City Clerk Kaitlin M. Wright said her office is hosting two information sessions, giving an overview of the upcoming shift away from all at-large councilors and School Committee members to both ward and at-large representatives. Her office will also present deadlines for those interested in running for office.

Sessions take place Monday, April 10, and Wednesday, April 26, both at 5 p.m., in the Theodore A. Pelosi Jr. City Council Chambers, room 202, in City Hall, 4 Summer St. There will be time for questions-and-answers.

Last August, the state legislature and Gov. Charlie Baker approved Haverhill’s home-rule petition that calls for the City Council to expand to 11 members with seven city councilors elected by ward with four others elected at-large. The school Committee will have seven ward members, three citywide representatives and the mayor as tiebreaker. It also reduces School Committee terms from four to two years. Those elected to four-year terms in 2021— Paul A. Magliocchetti, Maura L. Ryan-Ciardiello and Richard J. Rosa—are permitted to complete their terms of office at large.

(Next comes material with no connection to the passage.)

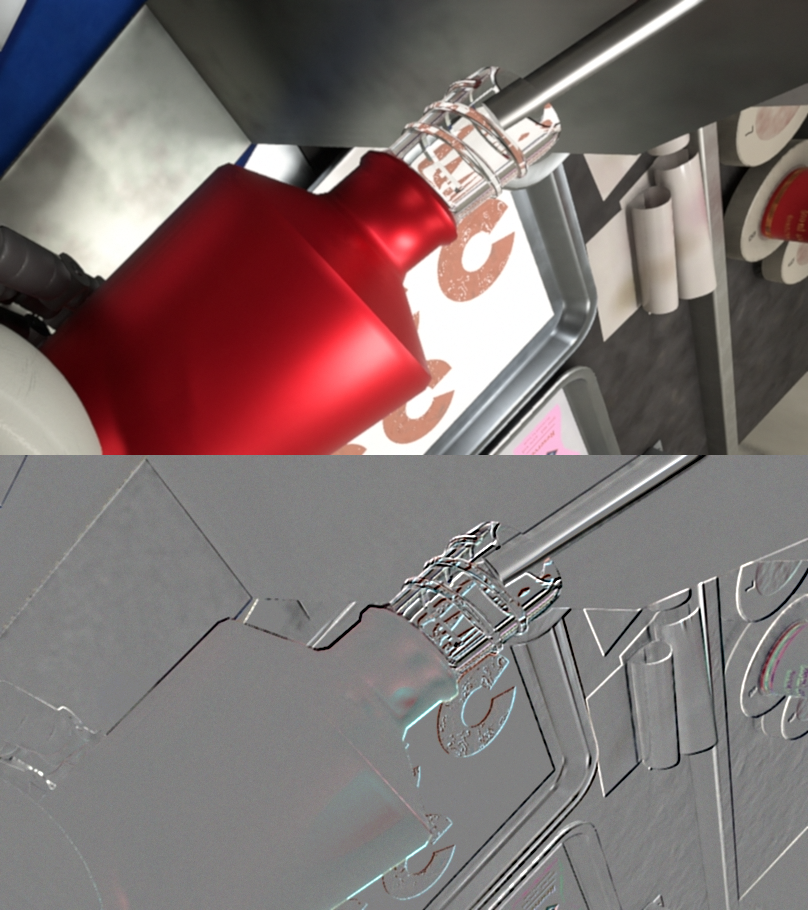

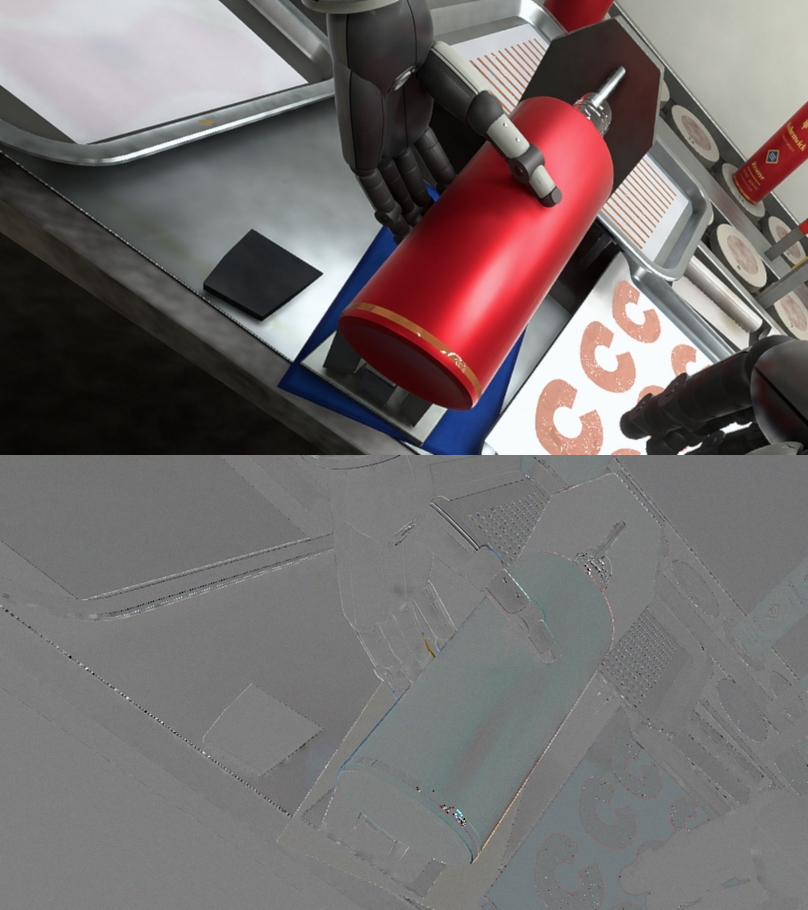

Haverhill’s preliminary election, if needed, takes place Tuesday, Sept. 12, while the final election is Tuesday, Nov. 7. These are in addition to a special election to consider a Proposition 2 ½ debt exclusion vote to build a replacement Dr. Albert B. Consentino School Tuesday, June. 6.

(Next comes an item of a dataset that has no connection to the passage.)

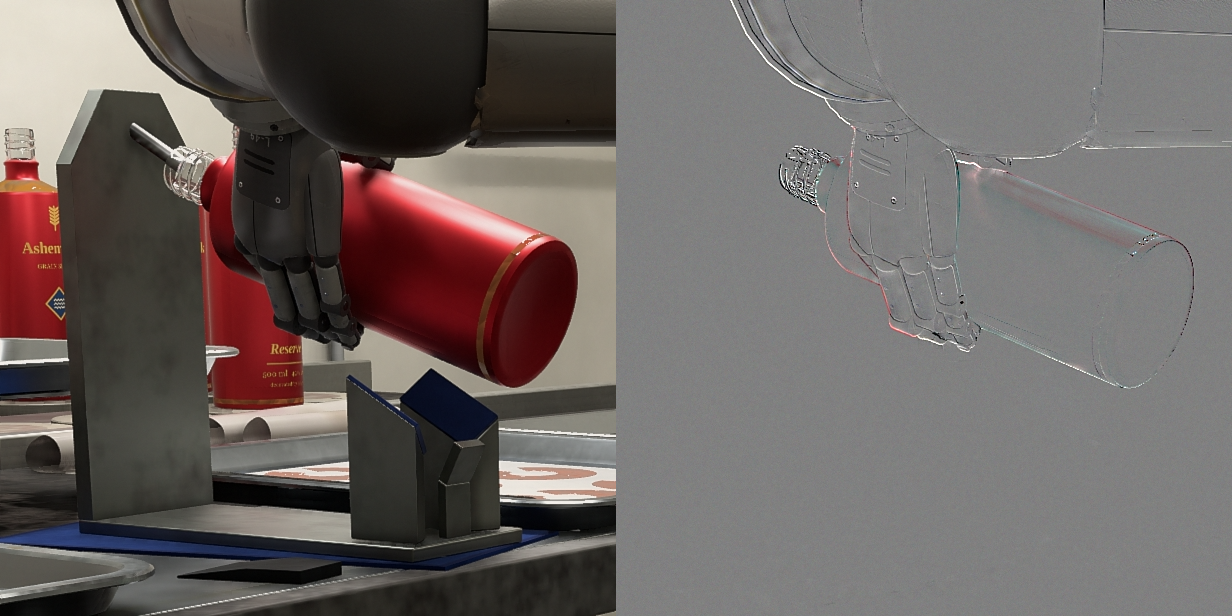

Haverhill residents voted by a 2-1 margin in favor of ward representation in a non-binding referendum in 2021.

The latest push to change Haverhill’s charter began in January 2020 with a forum by the Latino Coalition and Greater Haverhill Indivisible. Boston-based Lawyers for Civil Rights, representing the Latino Coalition, followed up later with, what it called, a “demand” letter that stopped just short of threatening outright legal action if the city failed to implement ward-based elections.